Wir hatten natürlich auch mal Zeiten, da war es ein bisschen anders“, sagt Lindenberg an einer Stelle des neuen Dokumentarfilms „50 Jahre Rock ’n’ Roll in der bunten Republik“, der im September auf ARTE seine TV-Premiere feiert. „Da waren sie eine nicht ganz so populäre Angelegenheit, die Paniksongs. So was von raus, so was von gestern.“ Er meint die 1990er Jahre und die frühen Nullerjahre, in denen die Erfolge ausblieben und ­Lindenberg vorübergehend als Museumsstück galt.

Nach dem Ende des Kalten Krieges waren die großen Themen damals abgehakt, es gab kurzfristig nicht mehr viel zu sagen für ihn. Die andere Hälfte der Wahrheit ist, dass er in dieser Zeit verstärkt mit Alkoholproblemen zu kämpfen hatte. Was auch darin resultierte, dass er einige künstlerisch unglückliche Entscheidungen traf. „Aber da wussten die Leute noch nicht: Der von gestern wird auch wieder der von morgen sein“, fährt ­Lindenberg im Film fort. „Und auch von übermorgen.“ Im Jahr 2008 gab es in der Tat ein unwahrscheinliches Comeback, mit dem bis heute mehr als 700.000 mal verkauften Album „Stark wie zwei“ und einer Tournee, bei der sich das Publikum frisch in ihn verliebte. Das Panikorchester ist 2023 noch immer aktiv, 50 Jahre nach der Bandgründung.

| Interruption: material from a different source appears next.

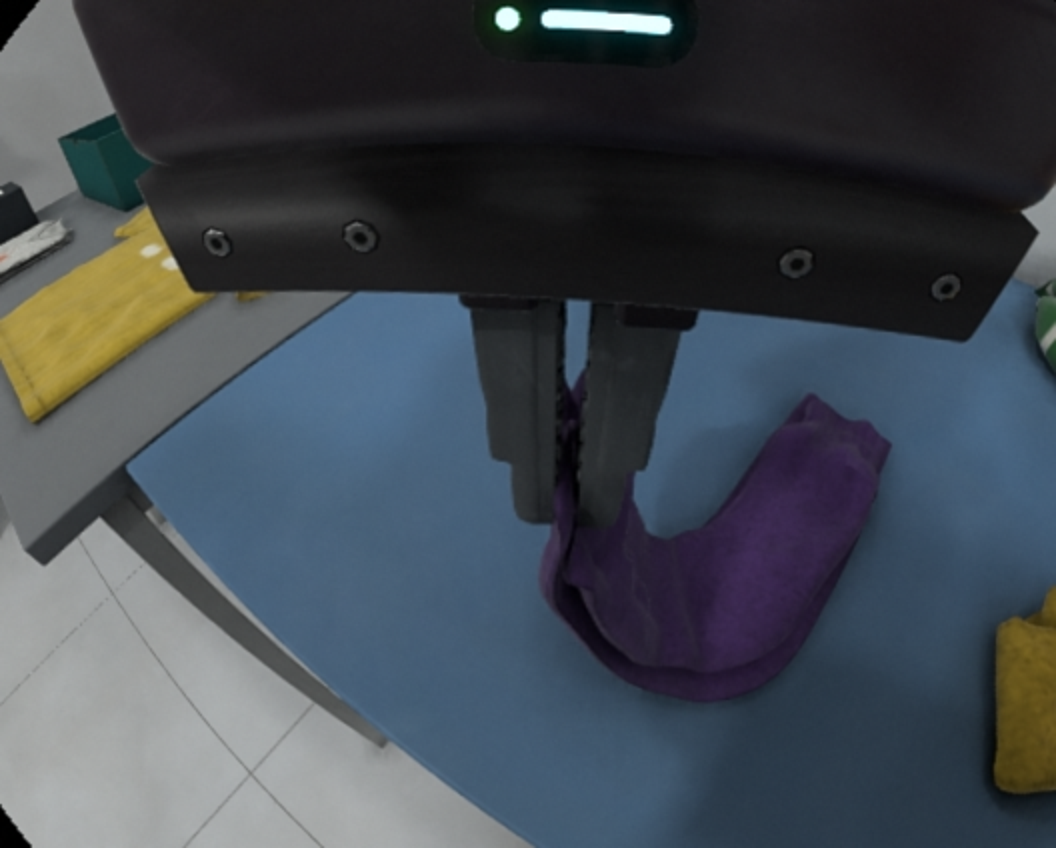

Das Jubiläum ist nicht nur Anlass für den von Hannes ­Rossacher gedrehten Dokumentarfilm, sondern auch für eine neue, umfangreiche Edition von Konzertmitschnitten, die Mitte September als „Udo Lindenberg und das Panikorchester – Live“ auf sechs CDs und Vinylschallplatten sowie als ausführliche Streaming-Playlist erscheint.

Natürlich ist einiges von dem, was ­Lindenberg durch die Jahrzehnte gemacht hat, eher schlecht gealtert. In Songs wie „Lady Whisky“ oder „Unterm Säufermond“ wird der Schnapskonsum eine deutliche Spur zu sehr verherrlicht – obwohl etwa der Text von „Alkoholmädchen“ auch die klinische Drastik des Problems darlegt. Im Zuge der Debatte über sexuelle Selbstbestimmung in der Kunst wurde mehrfach auf Songs hingewiesen, in denen seine Protagonisten mit minderjährigen Frauen flirten. Nicht alles davon kann man wegerklären. Trotzdem darf nicht übersehen werden, dass ­Lindenberg auch in diesen Fällen nie ansatzweise mit Gewalt oder Dominanzgesten kokettierte. Wenn es einen Grundgedanken gibt, der sich durch sein Werk zieht, dann ist es das Streben nach Freiheit – einer Freiheit, die humanistischen Idealen folgt, trotz gelegentlichem Kneipengeruch und Rotlichtschimmer. Oder vielleicht gerade deswegen.